Oh I knew. It was the last CD in the spindle and I had no plans of buying any more.
I laugh when people think cds are old. They’re still the best form of digital physical media. Now I prefer analog media of course, but convenience and portability of digital is nice.
Compact Disc Digital Audio is difficult to improve upon in terms of quality. For day to day listening I’ll either use mp3 or FLAC but especially as the streaming services enshittify I’ll take my media on CD, thanks.
Both of my cars have CD players, I probably ought to burn some discs to listen to. I often drive in silence these days.
It depends, I believe actual tape keeps data usable way longer than CDs.
I mean, most likely any pirated ZX Spectrum software on old audio cassettes will work.
That’s so cool. I do a lot with audio tape (mostly 1/4" 7.5ips and 15ips), but never data tape.
CDs are geat, still burn them all the time. I have a Jellyfin server that hosts my digital music collection, but sometimes I may be going on a long drive without internet and CDs are unmatched for that.
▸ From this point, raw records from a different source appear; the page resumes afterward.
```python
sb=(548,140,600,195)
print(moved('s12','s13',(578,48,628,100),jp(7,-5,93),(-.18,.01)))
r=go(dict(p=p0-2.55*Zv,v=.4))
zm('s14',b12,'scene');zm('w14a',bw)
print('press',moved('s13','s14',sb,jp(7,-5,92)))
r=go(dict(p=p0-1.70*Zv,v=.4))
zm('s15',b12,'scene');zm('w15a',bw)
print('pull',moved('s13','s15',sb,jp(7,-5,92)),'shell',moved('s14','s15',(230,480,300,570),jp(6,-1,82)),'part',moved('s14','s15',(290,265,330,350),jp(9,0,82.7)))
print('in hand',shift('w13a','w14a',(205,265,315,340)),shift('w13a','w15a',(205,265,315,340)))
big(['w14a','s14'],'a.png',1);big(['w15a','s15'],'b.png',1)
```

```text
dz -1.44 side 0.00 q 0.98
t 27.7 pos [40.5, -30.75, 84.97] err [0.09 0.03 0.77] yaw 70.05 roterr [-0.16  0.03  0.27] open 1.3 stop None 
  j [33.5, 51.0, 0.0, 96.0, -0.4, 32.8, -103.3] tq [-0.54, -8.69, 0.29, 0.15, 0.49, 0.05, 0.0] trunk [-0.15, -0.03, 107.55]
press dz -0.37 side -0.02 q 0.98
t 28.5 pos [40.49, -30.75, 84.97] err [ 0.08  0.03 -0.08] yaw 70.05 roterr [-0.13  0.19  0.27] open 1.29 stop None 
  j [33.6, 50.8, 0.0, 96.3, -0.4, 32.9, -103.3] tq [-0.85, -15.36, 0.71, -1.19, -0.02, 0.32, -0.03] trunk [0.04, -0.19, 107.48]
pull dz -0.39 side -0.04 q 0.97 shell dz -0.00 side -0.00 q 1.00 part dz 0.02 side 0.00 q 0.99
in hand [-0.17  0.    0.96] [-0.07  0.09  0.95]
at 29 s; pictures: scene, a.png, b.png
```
No battery, no internet requirement, and hold hundreds of hours of music in a a small book in my backseat.
We’re the same, you and I!
I have an old android phone running lineage and I host a hotspot if I want it to have data, it’s amazing how well Android Auto works without Internet access compared to having data though.
I have a CD player in my 2004 car and I burn CDs regularly.
I have a 2005 car, but I don’t burn CDs. I plug my phone into a cassette adapter.
Burning cds of my punk band to sell
Encountering the first bunch of “I don’t own a cd player” people.
Cracking the music biz during the collapse of it was a bad idea.
All a part of corpos plan to make it so you can never own anything ever again. Subscriptions only. Drink a verification can to skip song.
Remember me Nero Express, good memories, awesome name for a CD burner.
My brother recently found 15 year old CDs with family photos and they still work.
It’s funny how video game media often degrades quickly due to use, but well-packaged and lightly used discs can last for many years. Maybe still a great solution for data that doesn’t need to be accessed constantly.
Except disc rot is a thing.
It’s why I’ve gone through all of my old media and transferred them to my media PC. But I have to admit it’s more satisfying when it’s in the form of physical media, when it’s all computer files I hardly ever look at them.
That’s me. ADD and 678 folders of digital media is not fun. I need physical. Plus, it’s actually real then.
As a kid I always thought that Nero is a stupid name for a program because in Finnish nero means genius. To be honest I still think that it’s a stupid name.
I thought that I burned my last cd a long time ago until my uni required me to hand in my thesis on a cd.
Buying a 4-pack of CDs (with cases) was more expensive than buying a 128gb sd card.
I’m gonna burn a bunch of music to cd this week just because I can. Might even archive some movies.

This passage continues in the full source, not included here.